Controlled Lagrangians and Stabilization of Discrete Mechanical Systems I

Controlled Lagrangian and matching techniques are developed for the stabilization of relative equilibria and equilibria of discrete mechanical systems with symmetry as well as broken symmetry. Interesting new phenomena arise in the controlled Lagrangian approach in the discrete context that are not present in the continuous theory. In particular, to make the discrete theory effective, one can make an appropriate selection of momentum levels or, alternatively, introduce a new parameter into the controlled Lagrangian to complete the kinetic matching procedure. Specifically, new terms in the controlled shape equation that are necessary for potential matching in the discrete setting are introduced. The theory is illustrated with the problem of stabilization of the cart-pendulum system on an incline. The paper also discusses digital and model predictive controllers.

💡 Research Summary

The paper develops a systematic framework for stabilizing discrete mechanical systems using the method of controlled Lagrangians within the discrete variational mechanics setting. Starting from the continuous‑time theory, where a mechanical system’s Lagrangian is modified by kinetic shaping (velocity shifts) and potential shaping (energy modification) to embed a control law, the authors translate these ideas to the discrete domain by employing a discrete Lagrangian (L_d(q_k,q_{k+1})) that approximates the action integral over a time step (h). The discrete Euler–Lagrange equations derived from the discrete Hamilton principle, together with a discrete Lagrange–d’Alembert principle for external forces, provide the equations of motion for the uncontrolled system.
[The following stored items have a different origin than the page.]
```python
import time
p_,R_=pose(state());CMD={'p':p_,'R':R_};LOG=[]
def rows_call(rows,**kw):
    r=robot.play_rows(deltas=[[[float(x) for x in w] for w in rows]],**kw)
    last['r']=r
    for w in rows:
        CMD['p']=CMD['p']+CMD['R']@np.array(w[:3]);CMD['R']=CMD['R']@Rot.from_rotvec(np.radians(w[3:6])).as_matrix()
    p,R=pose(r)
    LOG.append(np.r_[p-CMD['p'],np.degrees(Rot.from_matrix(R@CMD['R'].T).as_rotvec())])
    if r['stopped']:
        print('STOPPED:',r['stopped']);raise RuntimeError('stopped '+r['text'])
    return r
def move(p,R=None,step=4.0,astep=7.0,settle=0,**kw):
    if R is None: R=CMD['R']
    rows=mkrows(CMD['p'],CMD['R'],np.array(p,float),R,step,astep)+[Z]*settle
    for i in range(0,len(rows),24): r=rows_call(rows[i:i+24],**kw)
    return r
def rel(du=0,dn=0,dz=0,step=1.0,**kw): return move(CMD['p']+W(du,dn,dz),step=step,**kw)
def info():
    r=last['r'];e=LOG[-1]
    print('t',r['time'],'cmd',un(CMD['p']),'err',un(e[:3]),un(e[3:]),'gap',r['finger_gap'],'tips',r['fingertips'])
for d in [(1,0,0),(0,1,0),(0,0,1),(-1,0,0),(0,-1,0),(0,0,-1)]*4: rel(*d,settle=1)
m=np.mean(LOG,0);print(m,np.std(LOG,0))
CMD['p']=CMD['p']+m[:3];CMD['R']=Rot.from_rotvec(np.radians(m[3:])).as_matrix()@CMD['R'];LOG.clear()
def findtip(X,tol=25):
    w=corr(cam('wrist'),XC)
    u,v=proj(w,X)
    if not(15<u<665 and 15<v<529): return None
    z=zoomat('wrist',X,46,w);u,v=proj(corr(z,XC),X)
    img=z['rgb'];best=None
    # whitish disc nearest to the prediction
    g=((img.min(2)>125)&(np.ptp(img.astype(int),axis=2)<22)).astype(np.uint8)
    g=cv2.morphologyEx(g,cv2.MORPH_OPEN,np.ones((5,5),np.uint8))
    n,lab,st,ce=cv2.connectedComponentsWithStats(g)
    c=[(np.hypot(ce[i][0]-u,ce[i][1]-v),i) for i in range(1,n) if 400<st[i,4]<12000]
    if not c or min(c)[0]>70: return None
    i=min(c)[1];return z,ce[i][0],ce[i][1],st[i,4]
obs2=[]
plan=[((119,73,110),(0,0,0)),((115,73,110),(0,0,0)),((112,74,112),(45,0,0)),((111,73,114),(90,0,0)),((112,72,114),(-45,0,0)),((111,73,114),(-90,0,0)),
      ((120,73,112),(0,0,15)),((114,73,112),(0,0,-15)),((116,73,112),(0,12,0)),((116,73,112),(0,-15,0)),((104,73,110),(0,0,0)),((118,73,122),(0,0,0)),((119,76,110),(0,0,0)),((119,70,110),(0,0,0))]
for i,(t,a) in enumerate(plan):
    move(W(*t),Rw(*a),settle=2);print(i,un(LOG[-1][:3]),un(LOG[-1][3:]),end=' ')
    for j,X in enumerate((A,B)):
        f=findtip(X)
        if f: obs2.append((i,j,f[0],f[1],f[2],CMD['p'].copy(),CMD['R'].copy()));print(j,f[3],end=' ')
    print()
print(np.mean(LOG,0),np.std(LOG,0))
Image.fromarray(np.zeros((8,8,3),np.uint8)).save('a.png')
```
The core of the contribution lies in the matching procedure for discrete systems. For a system with one shape variable (\phi) and one group variable (s), the continuous‑time controlled Lagrangian (L_{\tau,\sigma}) (with a velocity shift (\tau(\phi)=\kappa\beta(\phi)) and a kinetic correction (\sigma)) is discretized to obtain (L_d^{\tau,\sigma}). The authors show that, unlike the continuous case where matching holds for any momentum level, the discrete matching imposes a relation between the chosen momentum level (\mu) and the actual discrete momentum (p): (\sigma = -\kappa/\gamma) and (\mu = p/(1+\gamma\kappa)). Consequently, the designer must either select a specific momentum level or introduce an additional parameter (\lambda) into the controlled Lagrangian, leading to a modified discrete Lagrangian ( \Lambda_d^{\tau,\sigma,\lambda}). With the choice (\lambda = -p), the matching conditions become independent of the momentum level, simplifying implementation.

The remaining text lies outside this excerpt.